Fecal Microbiota in Patients with Irritable Bowel Syndrome Compared with Healthy Controls Using Real-Time Polymerase Chain Reaction: An Evidence of Dysbiosis Original paper

What was studied?

This study investigated fecal microbiota dysbiosis in patients with Irritable Bowel Syndrome (IBS) compared to healthy controls (HC) using quantitative real-time polymerase chain reaction (qPCR).

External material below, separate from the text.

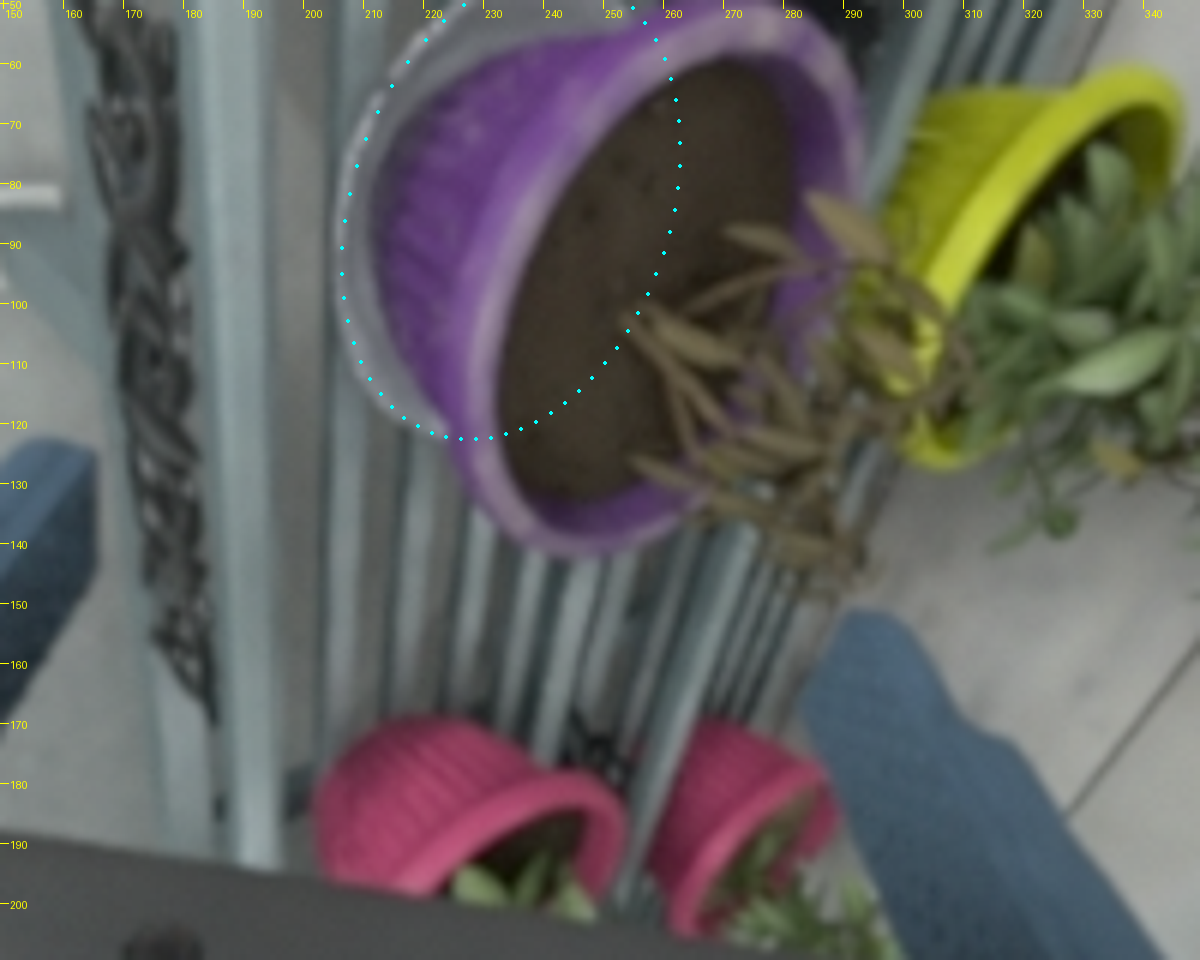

The research aimed to identify specific microbial shifts that characterize different subtypes of IBS, including constipation-predominant (IBS-C), diarrhea-predominant (IBS-D), and unclassified IBS (IBS-U), highlighting the potential role of microbial imbalance in the pathophysiology of IBS.

Who was studied?

The study included 47 patients with IBS, diagnosed using the Rome III criteria, and 30 healthy controls. Among the IBS patients, 20 were classified as IBS-C, 20 as IBS-D, and 7 as IBS-U. Participants were recruited from a gastroenterology outpatient clinic in northern India. Exclusion criteria included recent use of antibiotics, probiotics, or prokinetics, as well as a history of gastrointestinal surgery, inflammatory bowel disease, or celiac disease.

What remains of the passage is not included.